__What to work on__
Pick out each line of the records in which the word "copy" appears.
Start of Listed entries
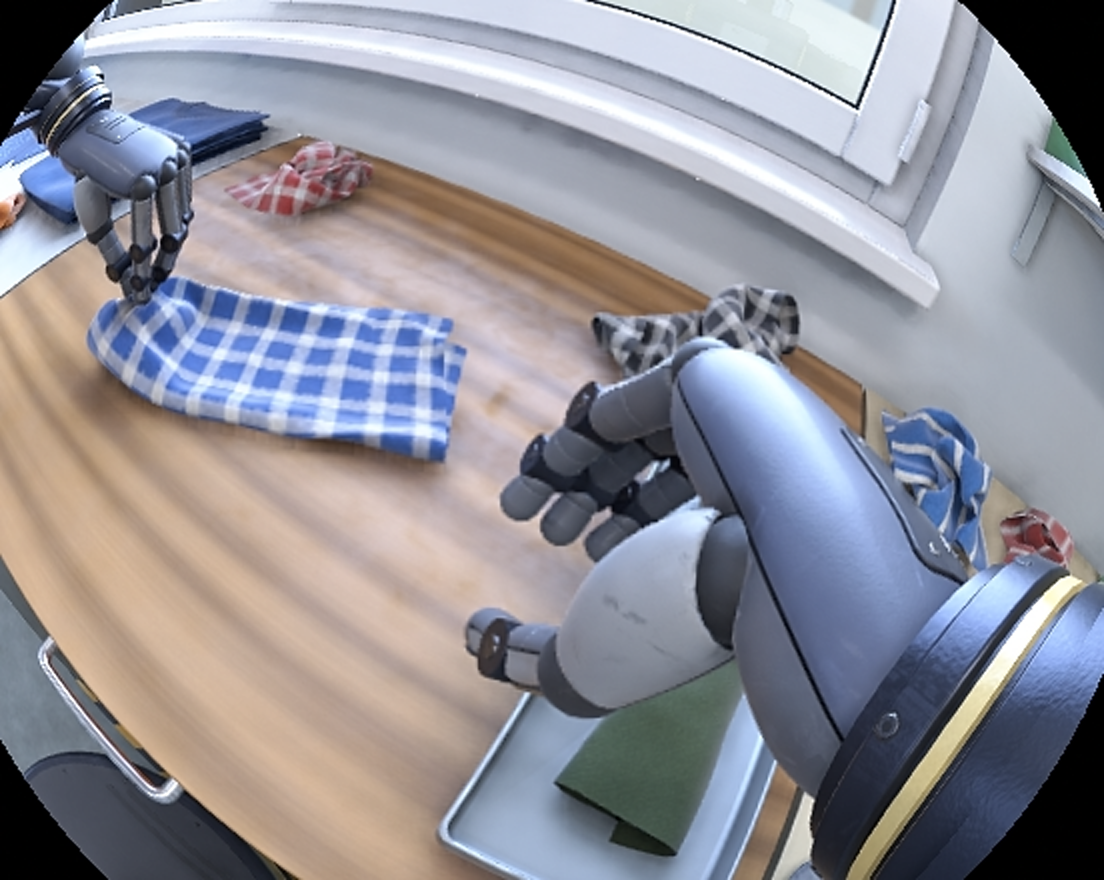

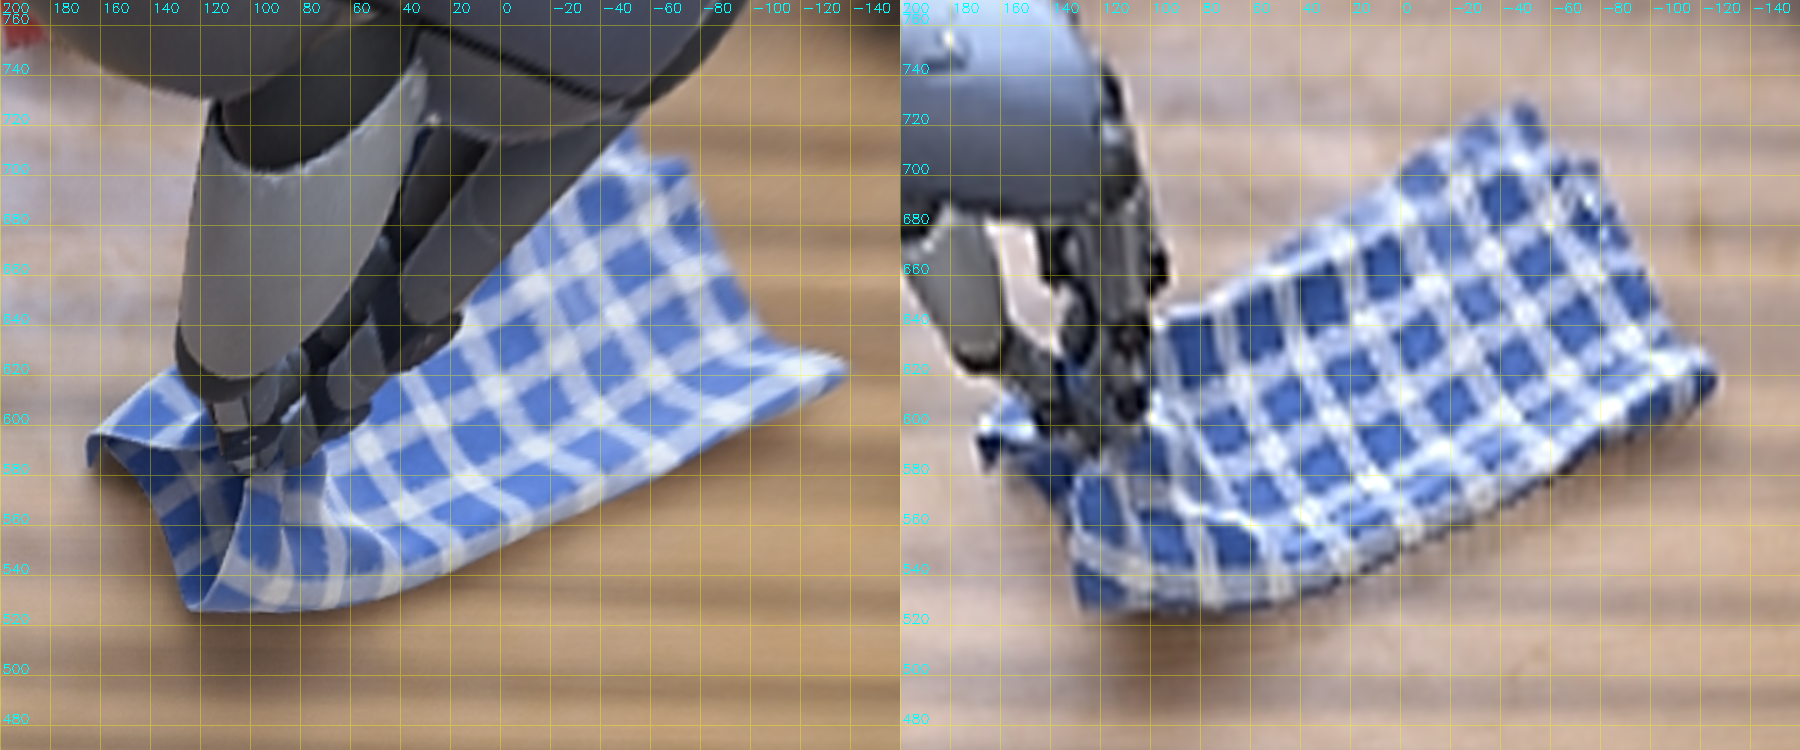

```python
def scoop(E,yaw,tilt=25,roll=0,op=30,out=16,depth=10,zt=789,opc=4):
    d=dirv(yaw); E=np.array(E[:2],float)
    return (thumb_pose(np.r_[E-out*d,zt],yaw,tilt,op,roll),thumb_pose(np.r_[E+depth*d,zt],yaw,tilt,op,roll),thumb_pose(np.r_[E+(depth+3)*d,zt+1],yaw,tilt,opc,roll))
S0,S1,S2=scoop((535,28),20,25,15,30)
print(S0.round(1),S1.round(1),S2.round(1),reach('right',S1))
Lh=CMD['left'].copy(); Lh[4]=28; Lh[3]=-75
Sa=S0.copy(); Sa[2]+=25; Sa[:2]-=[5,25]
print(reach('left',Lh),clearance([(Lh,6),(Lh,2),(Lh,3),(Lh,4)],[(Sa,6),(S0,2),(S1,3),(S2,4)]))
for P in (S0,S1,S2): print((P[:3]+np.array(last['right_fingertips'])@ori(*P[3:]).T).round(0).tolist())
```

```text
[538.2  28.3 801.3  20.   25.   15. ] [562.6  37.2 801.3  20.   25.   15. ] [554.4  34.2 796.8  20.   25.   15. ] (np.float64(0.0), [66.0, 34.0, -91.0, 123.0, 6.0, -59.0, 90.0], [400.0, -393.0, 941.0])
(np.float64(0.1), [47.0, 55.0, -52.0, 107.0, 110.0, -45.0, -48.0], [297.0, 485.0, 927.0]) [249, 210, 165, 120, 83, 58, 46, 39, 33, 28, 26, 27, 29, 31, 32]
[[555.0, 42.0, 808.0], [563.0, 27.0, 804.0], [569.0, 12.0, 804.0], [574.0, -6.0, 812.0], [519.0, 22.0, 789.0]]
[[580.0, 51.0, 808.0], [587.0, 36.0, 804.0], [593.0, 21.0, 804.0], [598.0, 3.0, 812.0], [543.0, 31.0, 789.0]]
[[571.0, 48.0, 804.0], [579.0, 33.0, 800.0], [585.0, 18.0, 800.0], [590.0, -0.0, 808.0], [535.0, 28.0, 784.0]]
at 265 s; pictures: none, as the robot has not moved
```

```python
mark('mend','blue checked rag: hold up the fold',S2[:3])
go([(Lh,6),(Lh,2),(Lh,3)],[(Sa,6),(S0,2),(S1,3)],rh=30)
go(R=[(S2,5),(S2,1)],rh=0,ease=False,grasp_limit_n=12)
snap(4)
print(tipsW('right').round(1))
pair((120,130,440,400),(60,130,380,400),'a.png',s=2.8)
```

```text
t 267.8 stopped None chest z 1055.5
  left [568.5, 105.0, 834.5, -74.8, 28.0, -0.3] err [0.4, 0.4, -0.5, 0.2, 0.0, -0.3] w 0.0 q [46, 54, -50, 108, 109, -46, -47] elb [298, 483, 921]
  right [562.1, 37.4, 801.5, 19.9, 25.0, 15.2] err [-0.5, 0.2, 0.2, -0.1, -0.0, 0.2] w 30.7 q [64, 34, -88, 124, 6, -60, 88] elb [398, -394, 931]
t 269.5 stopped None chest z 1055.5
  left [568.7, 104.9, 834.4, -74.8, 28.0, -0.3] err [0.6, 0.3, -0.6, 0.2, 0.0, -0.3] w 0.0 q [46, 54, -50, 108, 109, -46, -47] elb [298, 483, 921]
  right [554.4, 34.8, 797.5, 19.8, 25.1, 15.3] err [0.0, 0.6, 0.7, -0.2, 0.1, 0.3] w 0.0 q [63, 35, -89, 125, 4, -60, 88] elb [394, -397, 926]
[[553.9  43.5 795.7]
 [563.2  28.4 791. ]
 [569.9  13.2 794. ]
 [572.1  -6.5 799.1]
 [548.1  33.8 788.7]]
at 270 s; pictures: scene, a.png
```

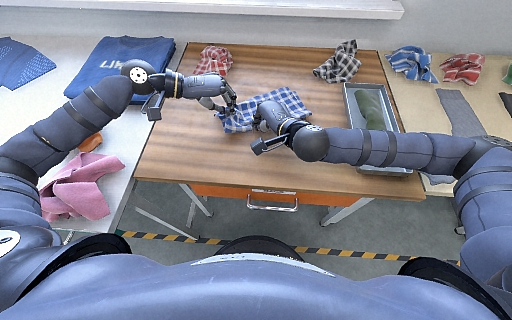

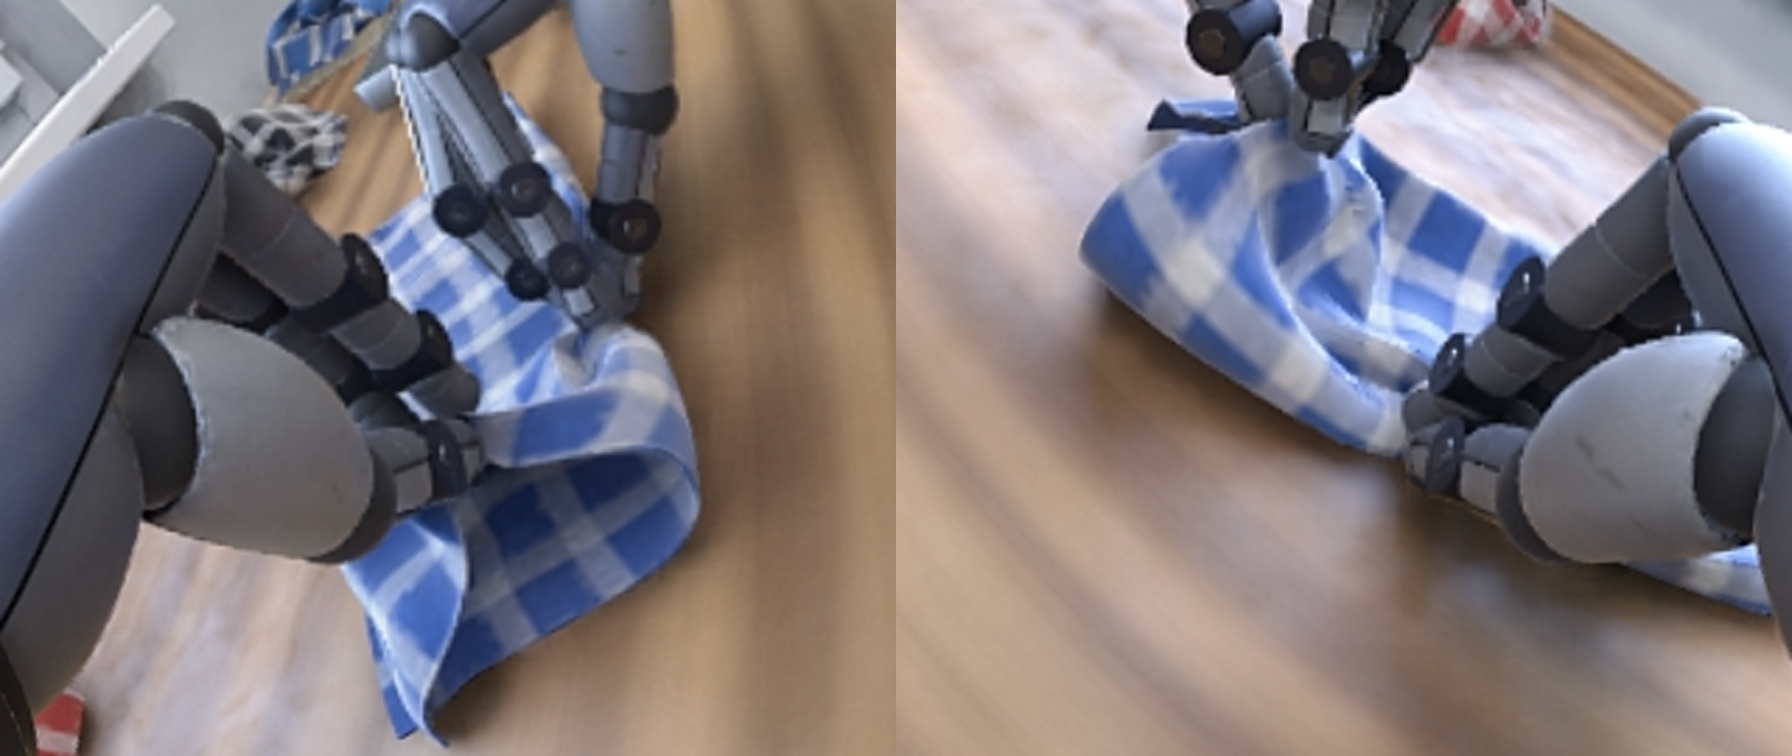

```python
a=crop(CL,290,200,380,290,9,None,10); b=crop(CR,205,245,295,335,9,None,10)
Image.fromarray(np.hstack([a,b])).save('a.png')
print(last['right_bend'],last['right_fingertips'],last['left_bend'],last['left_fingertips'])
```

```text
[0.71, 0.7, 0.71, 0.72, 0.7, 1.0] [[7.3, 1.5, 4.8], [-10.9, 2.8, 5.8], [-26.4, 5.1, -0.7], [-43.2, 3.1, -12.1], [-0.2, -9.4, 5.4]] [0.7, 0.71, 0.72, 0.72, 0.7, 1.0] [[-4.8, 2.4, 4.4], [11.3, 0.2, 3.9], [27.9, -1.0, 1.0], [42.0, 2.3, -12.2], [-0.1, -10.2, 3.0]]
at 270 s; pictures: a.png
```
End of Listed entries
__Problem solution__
Lh=CMD['left'].copy(); Lh[4]=28; Lh[3]=-75
Sa=S0.copy(); Sa[2]+=25; Sa[:2]-=[5,25]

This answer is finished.